Cada novo projeto foi criado a partir de experiências pessoais de quem o colocou na mesa, com os roteiros meticulosamente desenvolvidos com o cuidado de preservar essa ideia original. É um trabalho em equipe que trouxe pérolas como "Os Incríveis", "Procurando Nemo", "Up", "Wall-E" - ora, praticamente todo o catálogo do estúdio.

Ian (Tom Holland) na animação "Dois Irmãos" - Disney/Divulgação - Disney/Divulgação
O Sol vai embora e, com ele, a esperança de Ian ver seu pai
Imagem: Disney/Divulgação

Existe, porém, um padrão a ser observado. Desde sua concepção, a Pixar procurou concentrar seus esforços criativos em um projeto por vez, com uma frequência de um filme a cada ano. Quando o volume de trabalho aumenta, a qualidade sofre. Quando o estúdio colocou dois produtos nos cinemas no mesmo ano, a balança sempre pendeu para um lado.

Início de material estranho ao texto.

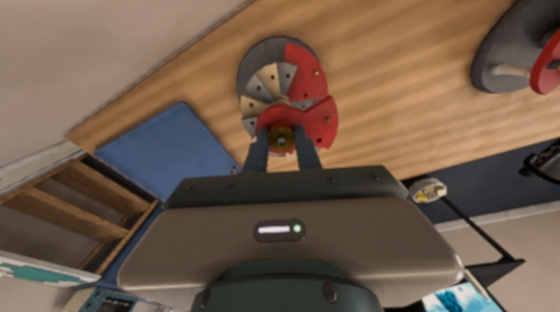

Foi assim em 2015, com "Divertida Mente" engolindo o apagado "O Bom Dinossauro". Foi assim em 2017, com "Viva!" fazendo estrago na lataria de "Carros 3" (de longe a série mais fraca da Pixar). E parece que a história vai se repetir em 2020. "Dois Irmãos" surge como o filme mais convencional. Já "Soul", agendado para junho, pode tomar a frente como o filme do estúdio a ser lembrado nessa temporada.

Ainda assim, talvez eu esteja batendo muito pesado em "Dois Irmãos". É difícil manter a genialidade e o espírito criativo sempre em alta, especialmente quando o trabalho surge em um ambiente corporativo, que preza pela excelência, claro, mas também busca metas. Já é incrível que a Pixar continue apostando em histórias originais, principalmente quando faz parte de um conglomerado tão gigantesco quanto a Disney.

Talvez, por fim, a Pixar tenha deixado todos nós mal acostumados, com a sensação de sair de uma sessão de (quase todos) seus filmes com o espírito elevado, as emoções afloradas, a pontinha de esperança renovada. "Dois Irmãos" ainda consegue tudo isso. Mesmo que dificilmente seja lembrado no dia de amanhã.